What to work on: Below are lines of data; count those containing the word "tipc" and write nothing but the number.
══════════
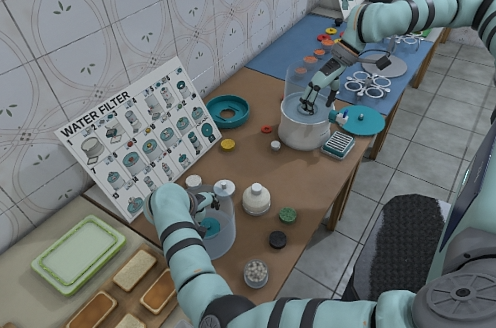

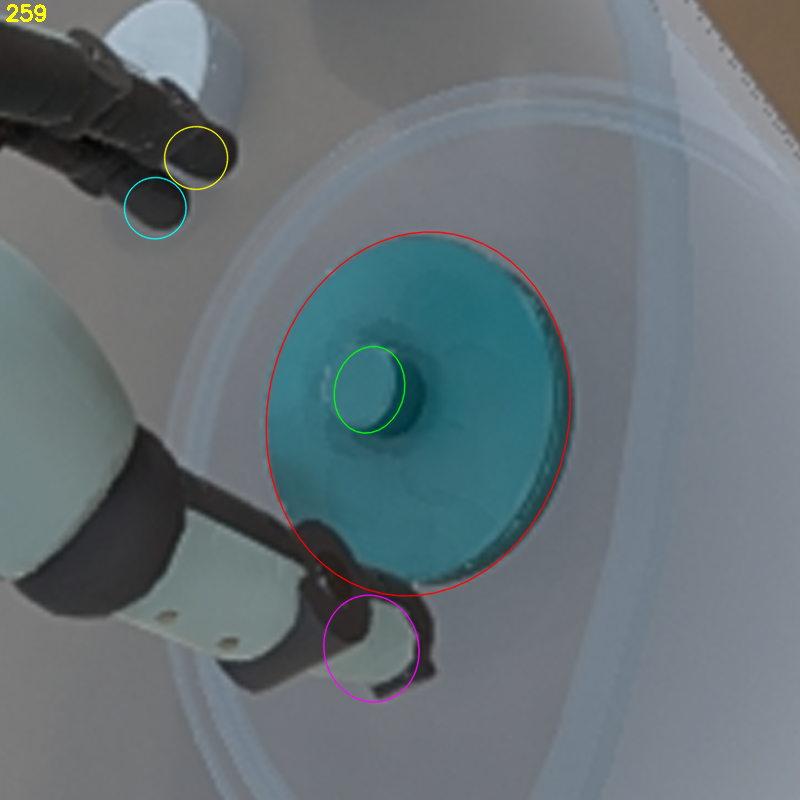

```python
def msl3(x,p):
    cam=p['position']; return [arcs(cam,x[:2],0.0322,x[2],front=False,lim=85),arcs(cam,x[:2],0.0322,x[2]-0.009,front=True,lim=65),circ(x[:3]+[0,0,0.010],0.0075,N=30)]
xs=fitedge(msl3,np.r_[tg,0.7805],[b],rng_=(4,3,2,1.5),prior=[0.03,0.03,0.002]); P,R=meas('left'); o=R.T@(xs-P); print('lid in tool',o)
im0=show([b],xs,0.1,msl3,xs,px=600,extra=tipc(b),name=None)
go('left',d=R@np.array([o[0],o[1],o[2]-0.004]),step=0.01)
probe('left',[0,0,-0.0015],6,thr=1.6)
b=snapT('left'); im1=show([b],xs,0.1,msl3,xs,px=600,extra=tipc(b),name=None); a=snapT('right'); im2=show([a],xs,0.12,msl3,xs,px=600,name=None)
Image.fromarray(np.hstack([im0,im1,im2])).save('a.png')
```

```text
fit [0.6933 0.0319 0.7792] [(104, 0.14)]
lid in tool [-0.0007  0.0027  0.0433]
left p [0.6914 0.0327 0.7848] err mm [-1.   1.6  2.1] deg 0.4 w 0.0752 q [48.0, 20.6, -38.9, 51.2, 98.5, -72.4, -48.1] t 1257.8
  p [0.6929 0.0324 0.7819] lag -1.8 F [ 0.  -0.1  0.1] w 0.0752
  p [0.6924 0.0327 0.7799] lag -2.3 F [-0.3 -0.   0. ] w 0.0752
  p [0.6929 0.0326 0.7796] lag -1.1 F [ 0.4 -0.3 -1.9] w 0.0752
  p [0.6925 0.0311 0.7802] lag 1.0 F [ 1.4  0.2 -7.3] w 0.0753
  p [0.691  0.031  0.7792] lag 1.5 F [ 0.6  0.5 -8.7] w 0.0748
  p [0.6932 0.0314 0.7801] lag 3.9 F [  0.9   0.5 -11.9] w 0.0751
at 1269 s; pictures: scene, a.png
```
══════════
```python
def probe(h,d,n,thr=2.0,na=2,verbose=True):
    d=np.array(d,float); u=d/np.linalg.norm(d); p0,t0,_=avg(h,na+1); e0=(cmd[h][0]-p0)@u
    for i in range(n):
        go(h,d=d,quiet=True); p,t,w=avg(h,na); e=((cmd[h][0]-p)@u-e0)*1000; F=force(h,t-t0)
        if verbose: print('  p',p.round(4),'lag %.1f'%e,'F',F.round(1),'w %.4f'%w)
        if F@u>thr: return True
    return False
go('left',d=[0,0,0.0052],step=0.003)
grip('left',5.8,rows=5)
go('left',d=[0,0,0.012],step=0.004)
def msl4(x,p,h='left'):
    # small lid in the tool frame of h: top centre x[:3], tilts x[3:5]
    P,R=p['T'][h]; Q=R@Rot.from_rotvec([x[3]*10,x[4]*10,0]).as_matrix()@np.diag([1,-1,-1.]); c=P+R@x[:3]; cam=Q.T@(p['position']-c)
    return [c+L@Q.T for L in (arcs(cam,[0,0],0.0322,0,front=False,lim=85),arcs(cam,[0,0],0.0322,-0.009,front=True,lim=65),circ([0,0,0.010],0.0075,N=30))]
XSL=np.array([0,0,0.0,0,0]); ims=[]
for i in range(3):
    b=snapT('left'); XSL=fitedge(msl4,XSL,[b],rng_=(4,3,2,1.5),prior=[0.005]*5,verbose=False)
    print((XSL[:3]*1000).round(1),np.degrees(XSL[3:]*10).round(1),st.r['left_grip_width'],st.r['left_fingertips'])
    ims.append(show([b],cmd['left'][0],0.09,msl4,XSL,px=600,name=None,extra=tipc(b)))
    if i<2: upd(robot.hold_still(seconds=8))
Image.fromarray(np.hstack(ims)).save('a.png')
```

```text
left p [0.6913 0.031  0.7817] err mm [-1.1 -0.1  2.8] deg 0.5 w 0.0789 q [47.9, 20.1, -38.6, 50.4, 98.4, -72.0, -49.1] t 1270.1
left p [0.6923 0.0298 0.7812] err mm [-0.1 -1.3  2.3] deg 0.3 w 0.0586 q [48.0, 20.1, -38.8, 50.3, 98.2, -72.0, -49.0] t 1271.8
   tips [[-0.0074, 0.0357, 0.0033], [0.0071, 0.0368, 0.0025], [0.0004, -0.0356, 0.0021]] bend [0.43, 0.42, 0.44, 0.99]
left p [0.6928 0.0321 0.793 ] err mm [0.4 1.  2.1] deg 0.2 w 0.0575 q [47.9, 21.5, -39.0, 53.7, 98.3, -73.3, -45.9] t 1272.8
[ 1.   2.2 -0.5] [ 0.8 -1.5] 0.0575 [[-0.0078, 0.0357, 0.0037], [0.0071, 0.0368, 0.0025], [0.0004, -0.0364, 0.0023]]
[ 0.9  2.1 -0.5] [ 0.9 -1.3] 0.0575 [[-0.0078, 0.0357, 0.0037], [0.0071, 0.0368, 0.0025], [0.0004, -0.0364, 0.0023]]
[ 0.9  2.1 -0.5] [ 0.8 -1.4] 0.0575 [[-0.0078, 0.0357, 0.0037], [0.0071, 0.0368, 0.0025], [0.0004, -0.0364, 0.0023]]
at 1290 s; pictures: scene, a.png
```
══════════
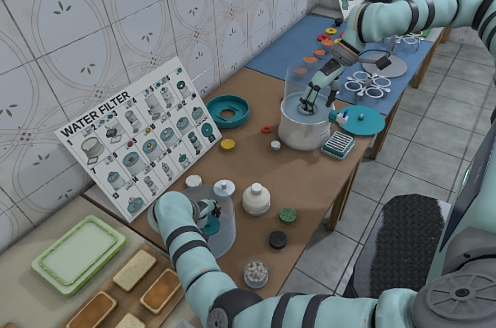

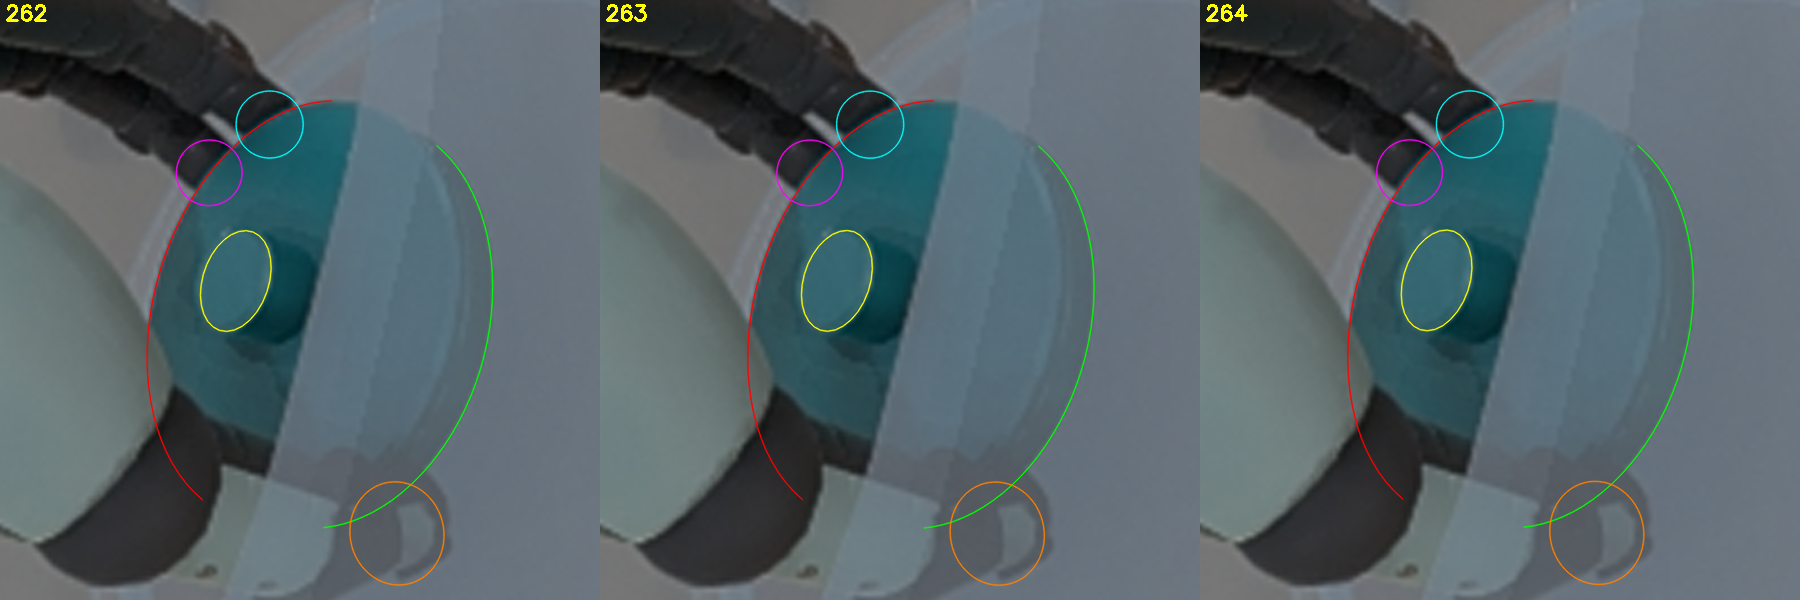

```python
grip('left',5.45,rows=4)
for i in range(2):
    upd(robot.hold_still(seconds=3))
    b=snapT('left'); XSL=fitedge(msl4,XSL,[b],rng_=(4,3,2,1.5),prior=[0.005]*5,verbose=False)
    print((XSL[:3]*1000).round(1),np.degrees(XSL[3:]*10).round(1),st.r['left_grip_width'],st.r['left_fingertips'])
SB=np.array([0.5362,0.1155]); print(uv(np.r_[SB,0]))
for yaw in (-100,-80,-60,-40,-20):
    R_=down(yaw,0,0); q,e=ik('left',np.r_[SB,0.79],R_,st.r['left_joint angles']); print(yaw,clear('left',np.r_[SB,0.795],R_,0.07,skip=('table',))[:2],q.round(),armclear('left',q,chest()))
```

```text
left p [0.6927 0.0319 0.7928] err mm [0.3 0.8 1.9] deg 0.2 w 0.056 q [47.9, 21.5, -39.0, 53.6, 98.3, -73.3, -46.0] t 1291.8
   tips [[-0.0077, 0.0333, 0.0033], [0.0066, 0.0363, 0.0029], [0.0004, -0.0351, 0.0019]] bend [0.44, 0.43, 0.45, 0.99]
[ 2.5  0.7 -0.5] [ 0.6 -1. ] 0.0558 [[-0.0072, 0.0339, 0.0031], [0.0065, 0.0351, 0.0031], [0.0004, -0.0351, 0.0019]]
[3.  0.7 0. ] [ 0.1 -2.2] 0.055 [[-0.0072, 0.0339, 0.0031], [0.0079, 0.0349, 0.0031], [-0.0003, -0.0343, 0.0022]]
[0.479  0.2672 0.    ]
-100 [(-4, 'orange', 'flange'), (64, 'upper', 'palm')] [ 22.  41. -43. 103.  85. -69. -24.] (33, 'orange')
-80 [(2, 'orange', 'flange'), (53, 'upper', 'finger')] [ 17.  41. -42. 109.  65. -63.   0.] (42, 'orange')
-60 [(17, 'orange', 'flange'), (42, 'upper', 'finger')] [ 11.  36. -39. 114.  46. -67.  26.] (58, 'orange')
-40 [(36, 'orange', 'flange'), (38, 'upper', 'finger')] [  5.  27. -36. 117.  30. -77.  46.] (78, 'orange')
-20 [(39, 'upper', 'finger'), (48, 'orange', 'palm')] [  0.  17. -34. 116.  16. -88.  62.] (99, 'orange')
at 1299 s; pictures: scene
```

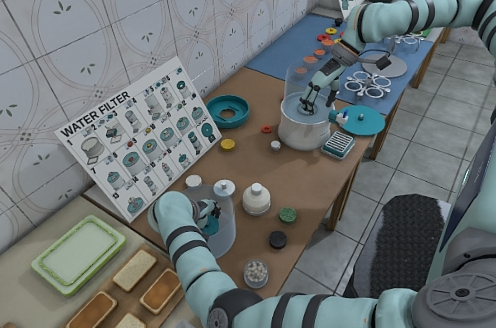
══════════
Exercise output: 3